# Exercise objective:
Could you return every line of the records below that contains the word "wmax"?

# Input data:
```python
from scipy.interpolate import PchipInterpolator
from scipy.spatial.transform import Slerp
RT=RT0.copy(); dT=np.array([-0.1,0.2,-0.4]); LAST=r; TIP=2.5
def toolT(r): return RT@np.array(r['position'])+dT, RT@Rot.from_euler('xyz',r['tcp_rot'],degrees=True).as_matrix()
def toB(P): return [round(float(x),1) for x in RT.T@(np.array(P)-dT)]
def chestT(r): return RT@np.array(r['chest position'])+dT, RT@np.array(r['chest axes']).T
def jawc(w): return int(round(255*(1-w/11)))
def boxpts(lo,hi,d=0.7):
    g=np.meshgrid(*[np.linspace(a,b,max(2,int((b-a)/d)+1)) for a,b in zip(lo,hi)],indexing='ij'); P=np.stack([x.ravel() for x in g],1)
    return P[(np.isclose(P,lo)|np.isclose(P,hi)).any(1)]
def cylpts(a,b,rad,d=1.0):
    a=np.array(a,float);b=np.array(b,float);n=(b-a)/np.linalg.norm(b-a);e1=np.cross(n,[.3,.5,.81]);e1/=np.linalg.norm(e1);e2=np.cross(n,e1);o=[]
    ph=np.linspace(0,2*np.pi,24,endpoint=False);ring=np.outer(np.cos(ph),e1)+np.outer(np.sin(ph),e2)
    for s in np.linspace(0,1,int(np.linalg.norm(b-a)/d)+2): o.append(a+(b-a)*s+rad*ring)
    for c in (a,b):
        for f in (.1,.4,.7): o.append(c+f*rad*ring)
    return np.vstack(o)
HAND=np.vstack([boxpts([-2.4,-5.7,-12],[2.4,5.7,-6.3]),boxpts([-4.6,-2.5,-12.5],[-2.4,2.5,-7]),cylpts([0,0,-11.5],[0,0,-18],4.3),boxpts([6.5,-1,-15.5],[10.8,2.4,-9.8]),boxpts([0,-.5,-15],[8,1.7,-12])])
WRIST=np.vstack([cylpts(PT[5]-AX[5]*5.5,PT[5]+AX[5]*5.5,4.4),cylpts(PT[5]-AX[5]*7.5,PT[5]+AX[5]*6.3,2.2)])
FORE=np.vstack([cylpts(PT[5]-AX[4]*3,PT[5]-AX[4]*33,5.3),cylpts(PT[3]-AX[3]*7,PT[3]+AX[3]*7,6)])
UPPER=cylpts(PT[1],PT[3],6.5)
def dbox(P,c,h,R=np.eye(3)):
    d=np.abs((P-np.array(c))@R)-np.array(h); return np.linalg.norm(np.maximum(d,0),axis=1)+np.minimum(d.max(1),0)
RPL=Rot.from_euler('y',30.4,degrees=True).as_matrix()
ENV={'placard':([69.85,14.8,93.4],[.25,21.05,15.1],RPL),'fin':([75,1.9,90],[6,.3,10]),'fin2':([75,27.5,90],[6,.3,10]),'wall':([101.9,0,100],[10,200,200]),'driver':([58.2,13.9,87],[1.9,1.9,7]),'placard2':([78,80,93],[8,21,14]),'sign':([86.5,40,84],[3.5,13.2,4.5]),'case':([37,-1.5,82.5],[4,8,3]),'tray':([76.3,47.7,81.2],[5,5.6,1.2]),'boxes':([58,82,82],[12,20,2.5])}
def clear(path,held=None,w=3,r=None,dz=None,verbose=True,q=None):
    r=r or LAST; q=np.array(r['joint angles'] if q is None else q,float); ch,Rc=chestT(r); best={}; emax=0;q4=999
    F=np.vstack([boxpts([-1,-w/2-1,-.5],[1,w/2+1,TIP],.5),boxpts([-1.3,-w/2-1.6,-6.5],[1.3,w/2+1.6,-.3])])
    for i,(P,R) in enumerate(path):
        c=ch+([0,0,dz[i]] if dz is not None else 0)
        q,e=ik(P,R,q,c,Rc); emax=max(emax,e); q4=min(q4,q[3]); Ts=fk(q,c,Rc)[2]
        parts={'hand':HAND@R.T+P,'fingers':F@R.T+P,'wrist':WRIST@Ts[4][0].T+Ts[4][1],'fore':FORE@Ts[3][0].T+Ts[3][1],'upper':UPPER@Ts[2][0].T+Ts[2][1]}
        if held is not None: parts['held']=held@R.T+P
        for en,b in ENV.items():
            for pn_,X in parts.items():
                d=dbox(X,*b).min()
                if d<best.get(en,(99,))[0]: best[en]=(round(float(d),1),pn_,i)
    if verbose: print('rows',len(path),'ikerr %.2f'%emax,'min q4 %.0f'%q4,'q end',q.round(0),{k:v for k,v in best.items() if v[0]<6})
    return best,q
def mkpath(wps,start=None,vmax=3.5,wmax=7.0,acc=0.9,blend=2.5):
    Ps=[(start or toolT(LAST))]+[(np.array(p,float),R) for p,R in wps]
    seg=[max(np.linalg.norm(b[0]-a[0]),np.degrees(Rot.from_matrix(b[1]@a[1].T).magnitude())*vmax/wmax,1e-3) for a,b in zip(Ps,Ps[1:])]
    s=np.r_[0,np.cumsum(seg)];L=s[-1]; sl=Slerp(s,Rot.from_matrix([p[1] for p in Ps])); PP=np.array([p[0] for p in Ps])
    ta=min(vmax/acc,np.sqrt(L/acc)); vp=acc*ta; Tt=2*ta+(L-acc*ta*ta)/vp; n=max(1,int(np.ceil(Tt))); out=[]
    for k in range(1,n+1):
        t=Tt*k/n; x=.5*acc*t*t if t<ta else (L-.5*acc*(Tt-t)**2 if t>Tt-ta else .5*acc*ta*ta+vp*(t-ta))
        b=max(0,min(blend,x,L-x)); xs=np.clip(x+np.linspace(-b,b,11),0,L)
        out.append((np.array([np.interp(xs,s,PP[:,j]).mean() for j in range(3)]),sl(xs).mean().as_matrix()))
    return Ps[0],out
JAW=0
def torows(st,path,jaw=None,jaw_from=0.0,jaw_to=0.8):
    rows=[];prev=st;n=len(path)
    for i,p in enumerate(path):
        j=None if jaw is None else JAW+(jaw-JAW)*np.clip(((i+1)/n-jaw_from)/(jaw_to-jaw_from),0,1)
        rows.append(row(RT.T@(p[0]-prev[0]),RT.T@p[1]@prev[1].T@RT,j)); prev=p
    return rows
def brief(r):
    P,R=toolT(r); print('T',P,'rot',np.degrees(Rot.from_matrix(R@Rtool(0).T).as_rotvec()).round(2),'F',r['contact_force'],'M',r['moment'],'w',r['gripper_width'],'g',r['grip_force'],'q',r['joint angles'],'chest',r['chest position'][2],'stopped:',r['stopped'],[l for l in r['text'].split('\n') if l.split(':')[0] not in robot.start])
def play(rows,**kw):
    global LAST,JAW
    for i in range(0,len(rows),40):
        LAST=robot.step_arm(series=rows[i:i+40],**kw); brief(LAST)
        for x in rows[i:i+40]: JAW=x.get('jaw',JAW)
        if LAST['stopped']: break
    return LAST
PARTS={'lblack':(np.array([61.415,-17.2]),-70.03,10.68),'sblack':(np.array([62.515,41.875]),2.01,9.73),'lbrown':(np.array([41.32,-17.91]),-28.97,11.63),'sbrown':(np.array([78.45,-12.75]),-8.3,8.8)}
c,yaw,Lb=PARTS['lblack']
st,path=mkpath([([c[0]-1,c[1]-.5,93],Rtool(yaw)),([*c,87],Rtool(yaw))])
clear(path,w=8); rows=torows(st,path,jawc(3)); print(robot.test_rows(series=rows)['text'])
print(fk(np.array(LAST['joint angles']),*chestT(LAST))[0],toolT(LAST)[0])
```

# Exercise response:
def mkpath(wps,start=None,vmax=3.5,wmax=7.0,acc=0.9,blend=2.5):
    seg=[max(np.linalg.norm(b[0]-a[0]),np.degrees(Rot.from_matrix(b[1]@a[1].T).magnitude())*vmax/wmax,1e-3) for a,b in zip(Ps,Ps[1:])]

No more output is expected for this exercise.